Strange how the mind raced in battle. An arrow stuck through her tail like a crossbar. She didn’t even feel it.

She flapped up to the cavern roof and alighted on one of the great pillars, built up with clay cisterns and lead pipes of an old gravity-well that had fed the king’s citadel, a sort of triangular fortification anchored by rocks carved into shapes like mammoth-tusks. The Fireblades under their war-chief manned what was left of the battlements there, with long slides greased on both of the remaining towers. Strong young blighters stood ready to send stones down the slides, which could be turned and tilted to better aim the dropped projectiles at those beneath the walls.

The riders streamed in, and the two columns turned into three, the thickest heading straight down the wide road for the citadel. Their hoofbeats echoed in the cavern like the roar of a waterfall, and the sun glinted off of polished helm, shield, and spear-tip.

Too few blighters. Too few. Perhaps they would content themselves with plundering the ruin. Except there was no plunder, just old broken brick and bat-haunted roof.

The third dragon appeared again, bearing a cylinder that looked like a sawed-off tree trunk. She couldn’t quite make him out, silhouetted against the sun. He flapped hard, gained a little height, and at last she could see him.

A reddish copper color that might be called orange, broken by dark stripes, six good-sized horns—

DharSii!

She knew him. They’d met, briefly, years ago in Sadda-Vale, where she’d searched for others of her kind. She’d found only a handful of indolent dragons, comfortable and uninterested in the world outside their steaming valley.

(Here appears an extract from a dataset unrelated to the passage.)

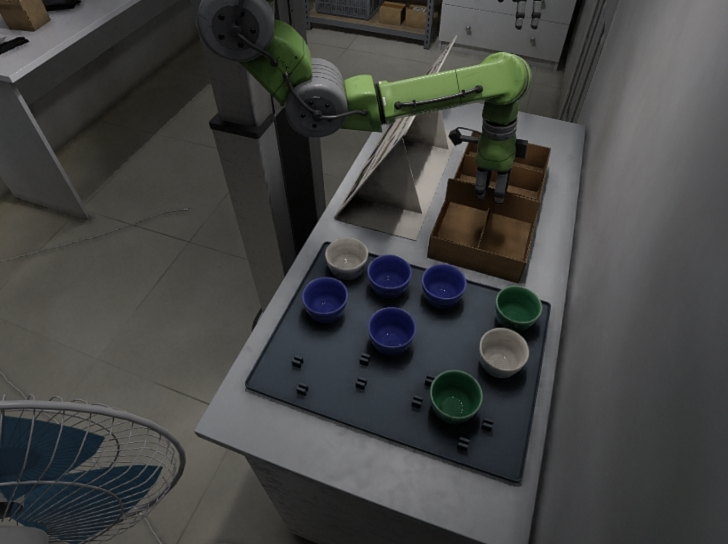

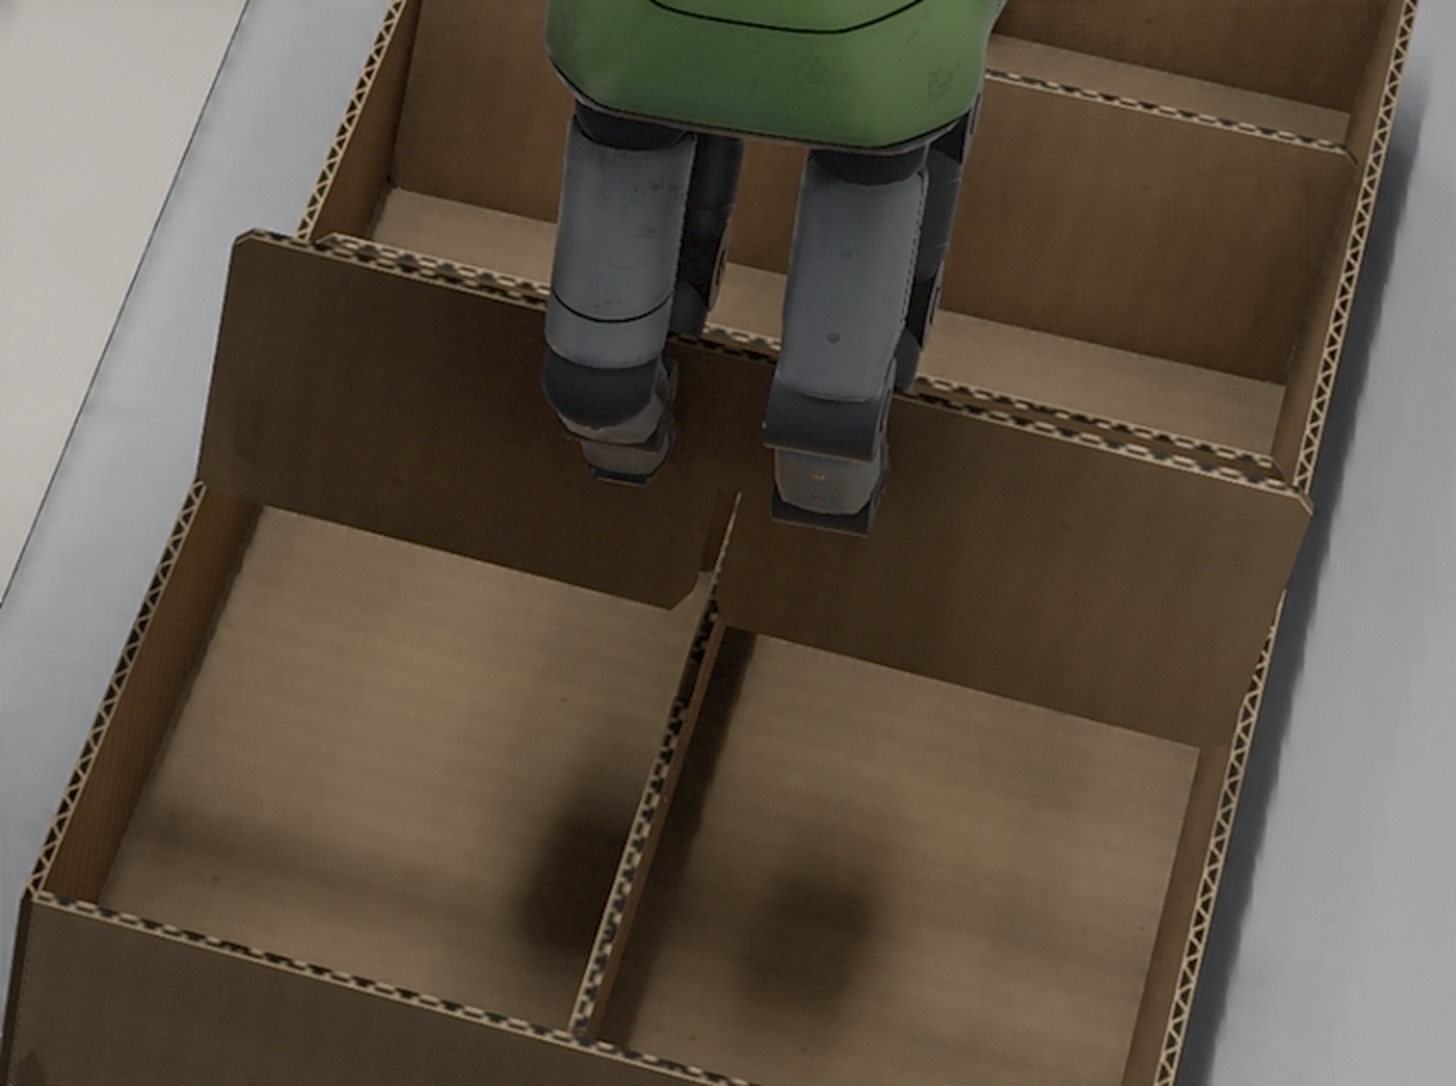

Her thoughts, racing a moment ago on two wings and all four legs, stilled, fading like the ink on one of those ancient scrolls in NooMoahk’s cave.

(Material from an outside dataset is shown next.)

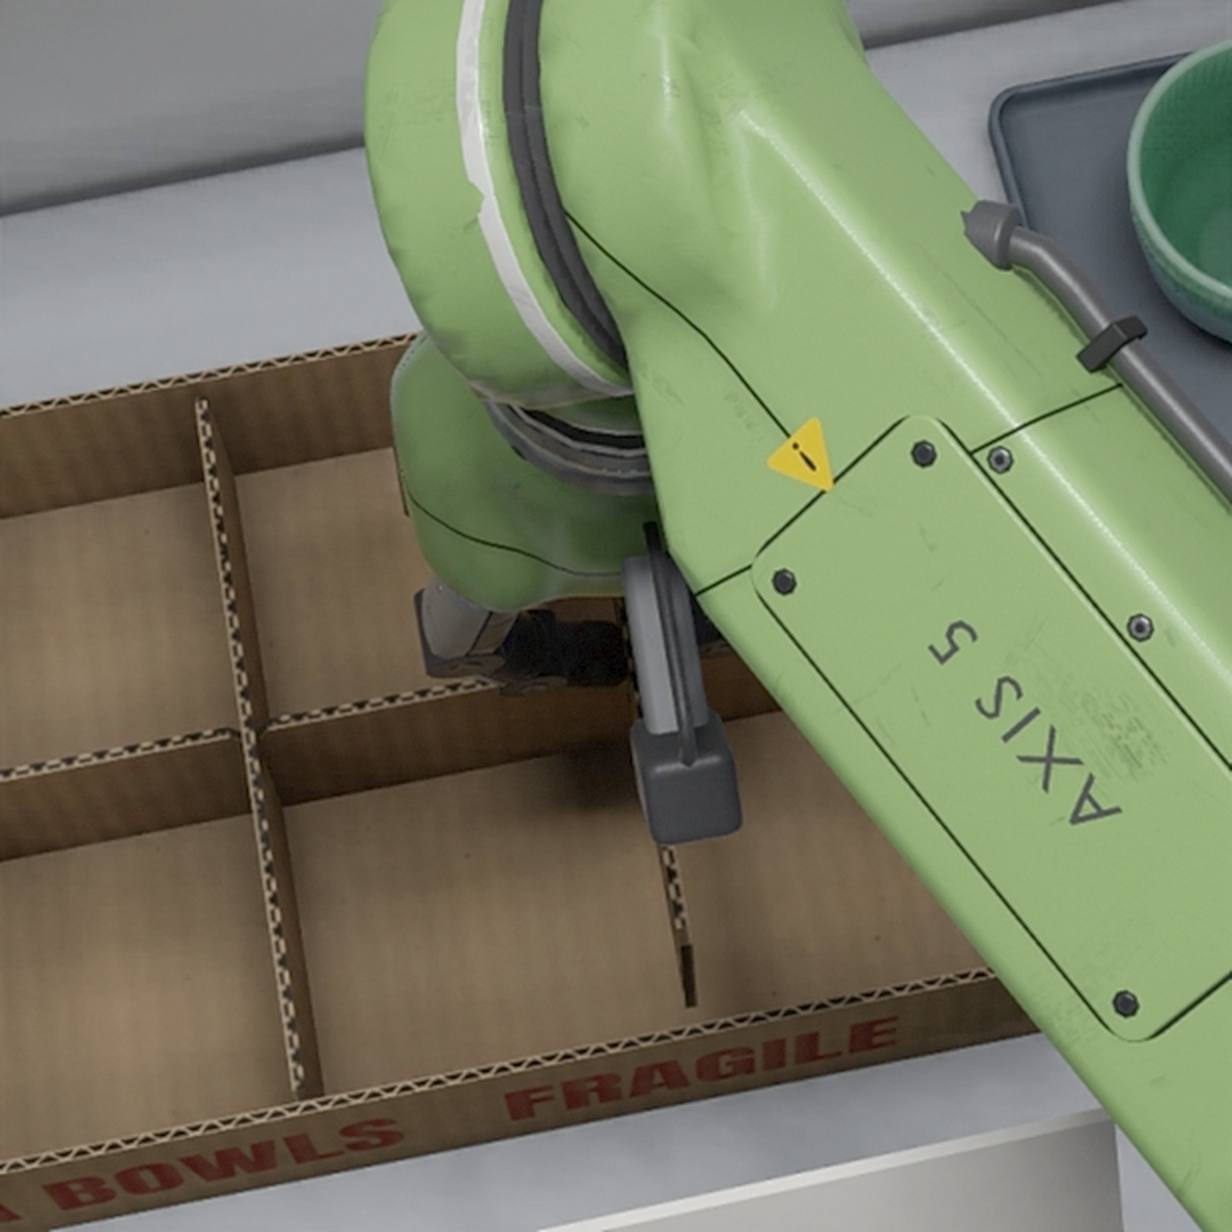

DharSii carried a heavy column of stonework, one of the columns that flanked the road near the entrance to the old city. He flapped one more time, strain on his face, and dove for the citadel.

She dove as well, leaping from her perch, wings open only enough to allow her to guide her fall. If he saw her he gave no sign of it. Instead he released his load, which fell like a huge arrow toward one of the old towers. She just managed to strike the stone as she crossed under him.